Il procuratore della Repubblica napoletano, con nota del 19.3.2003, decretava la restituzione degli atti "alla cancelleria di provenienza per gli adempimenti amministrativi di sua competenza, non risultando alcuna esecuzione di cui debba occuparsi l'ufficio del pubblico ministero".
Il tribunale del riesame, di ufficio, con provvedimento del 25.3.2003 (qualificato "come ordinanza relativa alla esecuzione dell'ordinanza" pregressa), disponeva nuovamente la restituzione degli atti alla procura della Repubblica sul presupposto che non è configuratole un conflitto di competenza tra pubblico ministero e giudice. In data 15.4.2003 il procuratore della Repubblica proponeva incidente di esecuzione;
e il tribunale, previa trattazione camerale nel contraddittorio delle parti, con ordinanza del 19.6.2003, dichiarava la competenza funzionale del procuratore della Repubblica di Napoli per l'esecuzione dell'ordinanza di dissequestro in favore della predetta Di ME, disponendo ancora la trasmissione degli atti allo stesso ufficio del pubblico ministero, "competente per l'esecuzione della presente ordinanza, per l'ulteriore corso".

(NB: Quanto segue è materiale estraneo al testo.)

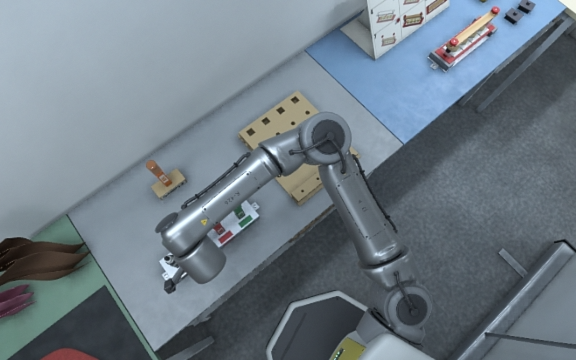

Ribadito che non è configurabile un conflitto di competenza tra pubblico ministero e il giudice, il tribunale osservava, richiamando un pronuncia di questa corte, che l'organo deputato alla esecuzione del provvedimento di dissequestro disposto dal giudice è il pubblico ministero, in base alla disposizione generale dettata dall'art. 655, comma 1, c.p.p.. 2 - Il procuratore della Repubblica ha presentato ricorso per cassazione per violazione di legge e abnormità dell'ordinanza. Con una motivazione molto diffusa critica la inusuale prassi applicativa del tribunale napoletano, che sembra derivare storicamente da una impropria generalizzazione dell'obbligo previsto dall'art. 92 disp. att. c.p.p. di trasmettere gli atti al pubblico ministero per l'esecuzione delle misure cautelari disposte dal giudice, e che trasferisce sugli organi ausiliari del p.m. incombenze amministrative strumentali all'esecuzione della cessazione delle misure cautelari reali che invece spettano per legge alla cancelleria del giudice (formazione e/o trasmissione delle copie autentiche del provvedimento giurisdizionale da eseguire alla polizia giudiziaria). In estrema sintesi denuncia contraddizione tra il dispositivo e lo stesso oggetto della procedura (che non riguardava un conflitto di competenza), nonché violazione o falsa applicazione dell'art. 73 dell'ordinamento giudiziario (R.D. 30.1.1941 n. 12), degli artt. 92 e 98 disp, att. c.p.p., degli artt. 306 e 665 c.p.p., degli artt. 655 c.p.p., 29 reg. es. c.p.p., art. 150 DPR 115/2002, artt. 28 ss.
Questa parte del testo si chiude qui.